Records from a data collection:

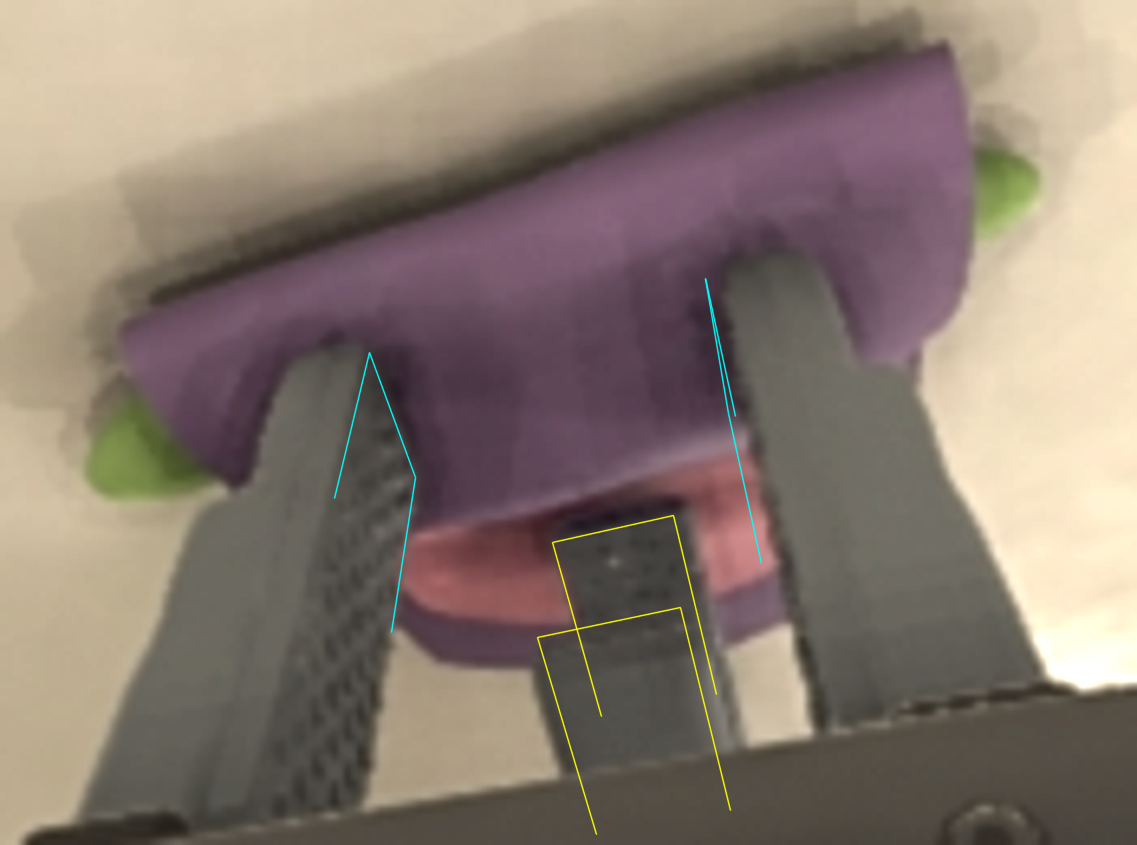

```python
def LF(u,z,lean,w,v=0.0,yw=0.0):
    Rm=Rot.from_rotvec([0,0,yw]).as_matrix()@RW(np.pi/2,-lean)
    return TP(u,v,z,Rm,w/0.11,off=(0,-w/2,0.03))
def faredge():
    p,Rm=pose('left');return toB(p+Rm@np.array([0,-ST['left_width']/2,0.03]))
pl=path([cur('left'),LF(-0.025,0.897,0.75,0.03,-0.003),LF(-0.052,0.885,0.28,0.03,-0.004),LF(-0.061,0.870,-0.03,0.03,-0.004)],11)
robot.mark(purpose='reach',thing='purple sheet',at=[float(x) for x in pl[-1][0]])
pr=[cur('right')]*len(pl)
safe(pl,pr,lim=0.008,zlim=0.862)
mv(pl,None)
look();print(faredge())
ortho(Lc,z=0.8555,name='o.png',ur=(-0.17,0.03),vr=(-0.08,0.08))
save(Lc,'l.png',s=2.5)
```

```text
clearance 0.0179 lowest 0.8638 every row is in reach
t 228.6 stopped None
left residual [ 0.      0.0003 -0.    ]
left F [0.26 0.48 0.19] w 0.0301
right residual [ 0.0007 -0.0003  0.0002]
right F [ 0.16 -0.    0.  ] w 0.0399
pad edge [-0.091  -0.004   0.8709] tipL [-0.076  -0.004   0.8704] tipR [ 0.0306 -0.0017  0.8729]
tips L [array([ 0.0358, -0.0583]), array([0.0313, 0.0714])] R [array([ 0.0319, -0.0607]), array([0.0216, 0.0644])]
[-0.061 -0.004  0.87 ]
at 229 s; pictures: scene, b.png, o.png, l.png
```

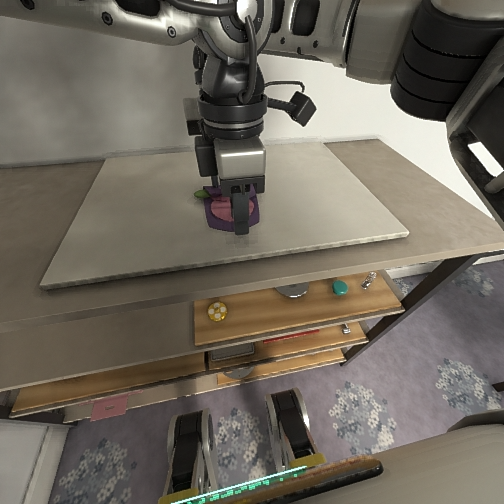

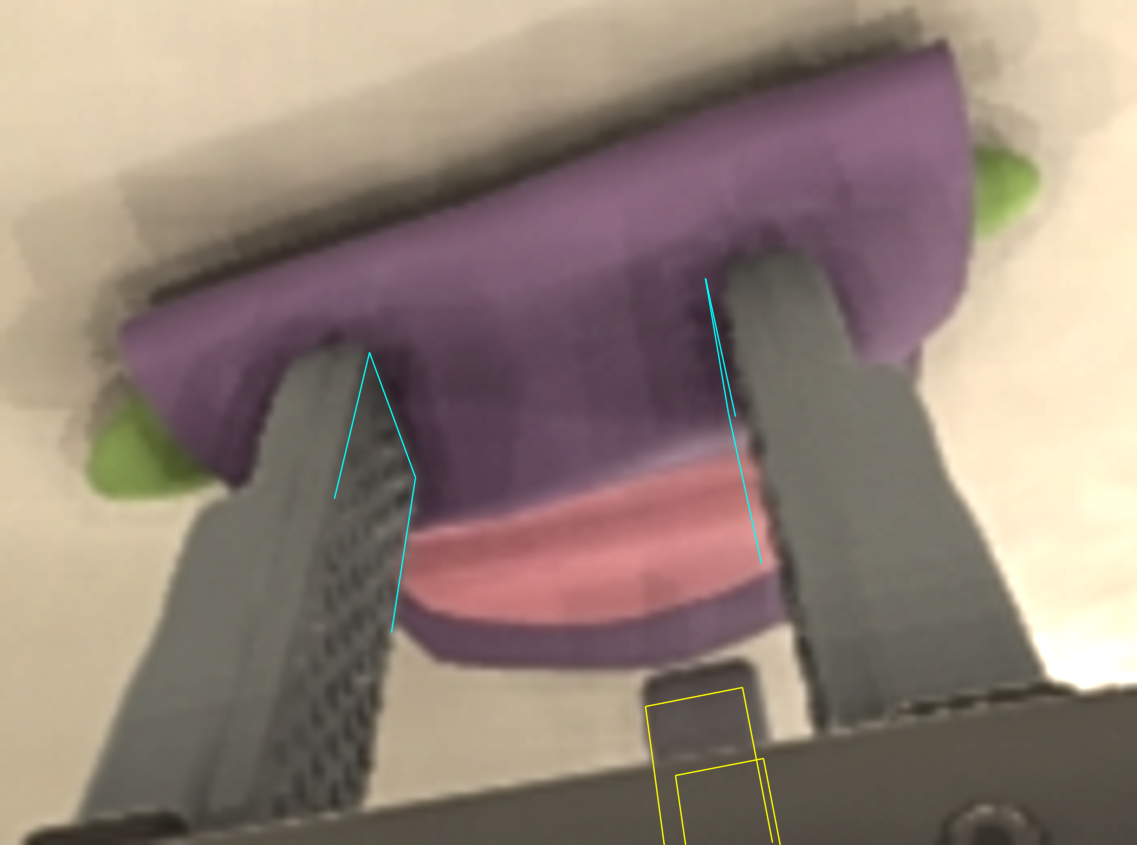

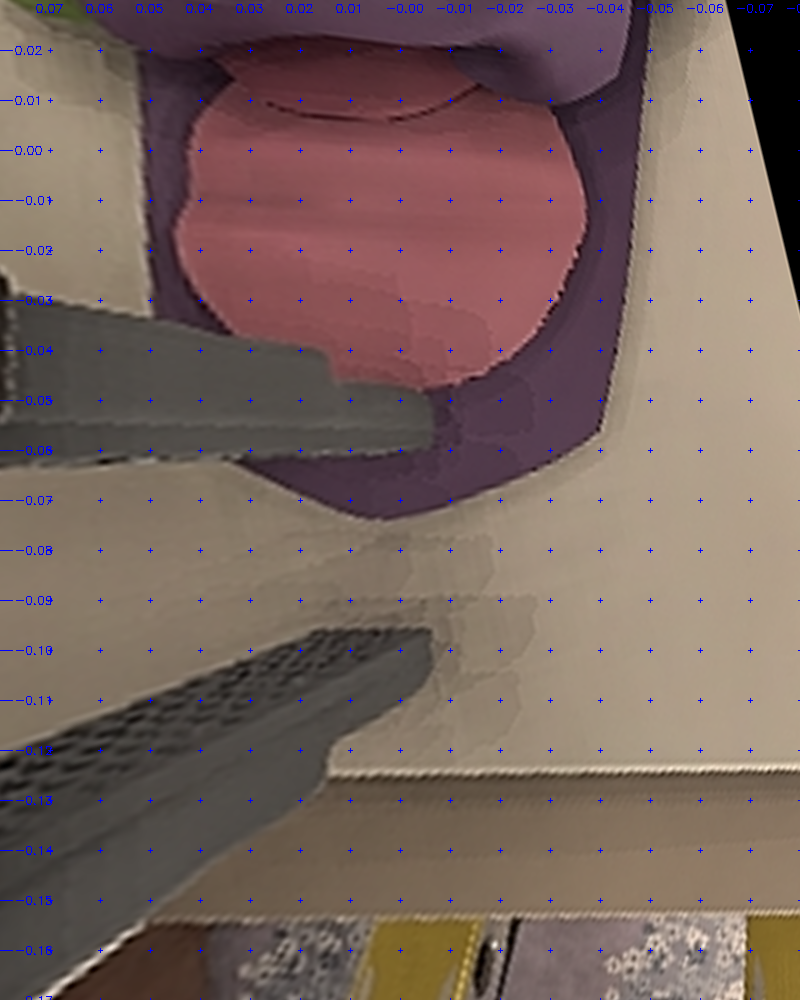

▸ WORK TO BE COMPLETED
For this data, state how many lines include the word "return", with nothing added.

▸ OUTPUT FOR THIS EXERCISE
2